Usted se preguntará hacia
dónde va el escritor con estas ideas. Hace unas semanas, mientras iba en
bicicleta por la ciudad, recordé un episodio de 2023: una trabajadora sexual me
socorrió a las cinco de la tarde en una zona solitaria y peligrosa. Era
colombiana, del Quindío o de Caldas, y me ayudó por puro azar. Estaba en una
esquina por la que yo pasaba justo cuando la cadena de la bicicleta se trabó en
el rin, dejándome sin posibilidad de moverme o salir airoso de ese sector.
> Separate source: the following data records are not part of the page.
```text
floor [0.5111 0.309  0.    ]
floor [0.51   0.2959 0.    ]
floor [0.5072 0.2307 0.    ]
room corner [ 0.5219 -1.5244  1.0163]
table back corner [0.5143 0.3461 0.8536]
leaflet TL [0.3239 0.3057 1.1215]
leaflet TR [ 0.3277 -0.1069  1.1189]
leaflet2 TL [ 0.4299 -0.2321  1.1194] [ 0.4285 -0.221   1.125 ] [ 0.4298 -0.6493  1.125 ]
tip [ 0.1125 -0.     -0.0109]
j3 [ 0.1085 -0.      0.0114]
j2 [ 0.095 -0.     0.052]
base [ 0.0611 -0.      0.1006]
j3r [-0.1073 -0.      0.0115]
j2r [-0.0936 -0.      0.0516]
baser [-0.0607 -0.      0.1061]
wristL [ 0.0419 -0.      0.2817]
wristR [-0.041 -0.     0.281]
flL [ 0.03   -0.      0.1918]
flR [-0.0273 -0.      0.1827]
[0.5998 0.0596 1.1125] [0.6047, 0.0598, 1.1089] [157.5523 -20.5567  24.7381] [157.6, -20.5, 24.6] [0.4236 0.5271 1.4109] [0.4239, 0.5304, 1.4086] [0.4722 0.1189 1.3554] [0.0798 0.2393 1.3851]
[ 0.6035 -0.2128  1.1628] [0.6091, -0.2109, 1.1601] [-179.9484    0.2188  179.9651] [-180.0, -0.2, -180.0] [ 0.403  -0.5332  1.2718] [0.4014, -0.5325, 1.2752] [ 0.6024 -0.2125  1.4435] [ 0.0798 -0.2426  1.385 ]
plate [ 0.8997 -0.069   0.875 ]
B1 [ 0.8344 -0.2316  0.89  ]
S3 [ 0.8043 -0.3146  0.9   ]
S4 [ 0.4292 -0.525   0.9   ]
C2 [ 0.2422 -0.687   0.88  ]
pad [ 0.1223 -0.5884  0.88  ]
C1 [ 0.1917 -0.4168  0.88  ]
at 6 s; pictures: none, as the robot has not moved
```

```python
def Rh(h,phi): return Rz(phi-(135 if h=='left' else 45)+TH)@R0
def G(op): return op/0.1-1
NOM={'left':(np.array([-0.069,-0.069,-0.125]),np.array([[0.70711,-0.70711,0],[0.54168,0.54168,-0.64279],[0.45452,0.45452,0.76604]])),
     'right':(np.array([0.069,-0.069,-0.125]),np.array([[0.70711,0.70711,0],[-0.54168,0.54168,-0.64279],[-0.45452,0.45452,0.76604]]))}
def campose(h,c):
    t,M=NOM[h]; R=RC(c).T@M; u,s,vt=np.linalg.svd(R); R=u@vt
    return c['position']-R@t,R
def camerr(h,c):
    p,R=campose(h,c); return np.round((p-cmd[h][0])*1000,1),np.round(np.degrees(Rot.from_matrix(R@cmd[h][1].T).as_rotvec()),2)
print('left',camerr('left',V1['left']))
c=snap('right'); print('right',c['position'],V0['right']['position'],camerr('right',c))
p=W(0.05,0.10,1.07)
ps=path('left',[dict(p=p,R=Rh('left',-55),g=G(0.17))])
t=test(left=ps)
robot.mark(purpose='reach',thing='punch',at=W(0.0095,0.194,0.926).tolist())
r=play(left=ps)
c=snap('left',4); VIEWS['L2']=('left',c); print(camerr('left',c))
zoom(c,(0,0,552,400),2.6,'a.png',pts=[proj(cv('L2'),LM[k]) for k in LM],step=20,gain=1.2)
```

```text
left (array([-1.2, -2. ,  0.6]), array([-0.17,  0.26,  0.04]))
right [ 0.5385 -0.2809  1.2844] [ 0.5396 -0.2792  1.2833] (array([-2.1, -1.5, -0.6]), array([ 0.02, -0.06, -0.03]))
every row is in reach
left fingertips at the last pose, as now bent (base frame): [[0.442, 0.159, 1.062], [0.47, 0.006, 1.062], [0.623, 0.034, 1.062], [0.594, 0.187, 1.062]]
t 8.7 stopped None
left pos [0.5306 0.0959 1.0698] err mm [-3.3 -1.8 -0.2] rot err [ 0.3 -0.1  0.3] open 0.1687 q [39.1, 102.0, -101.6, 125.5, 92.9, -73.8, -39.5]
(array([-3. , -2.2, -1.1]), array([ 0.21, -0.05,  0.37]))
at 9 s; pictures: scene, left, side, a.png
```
La señora en cuestión me ayudó
principalmente por dos razones: porque estaba en el lugar y la hora indicada
para socorrerme, y porque mientras me daba indicaciones sobre qué hacer con la
cadena se daba cuenta de mi acento.
“Usted es de Venezuela,
¿cierto? Yo viví allá muchos años, por eso fue que le acompañé”, me dijo
mientras me dejaba sano y salvo frente a la Gobernación del Valle, luego de que
fuese imposible arreglar el daño de la bicicleta. Cuando se despidió me comentó
que ella trabajaba en la pensión de la esquina, por si la necesitaba algún día,
invitación que me dio un poco de risa y un poco de tristeza. Semanas después
del evento pasé por la misma esquina, sin poder identificar ninguna pensión,
ningún motel ni nada por el estilo. Fue una aparición, pensé. Eso revestía
con un poco decencia aquella historia lamentable.
Desde entonces siempre que
pasé por esa esquina intenté estar atento por si veía nuevamente a la señora
para agradecerle y salir corriendo, no fuese ella a pensar que yo quería algo
diferente a reconocerle su solidaridad en aquella calle solitaria.
La semana pasada volví a pasar
por esa misma esquina[1].
Vi grande sobre la pared un letrero con el anuncio: “Residencias La Pasión
del Amor…”. Es decir, la pensión siempre estuvo ahí. Es decir, probablemente
la señora siga ahí. Es decir, mi memoria me falló una vez más. Al menos sé que
no fue una aparición o un fantasma, pero la historia ya no es divertida sino
retorcida y extraña.
Como una ciudad vacía, con sus
seres subterráneos asomándose a las avenidas; como una noche llena de
música intrascendente y chistes malos; como un pasado sin idealizaciones y,
finalmente, como la vida sin el mito.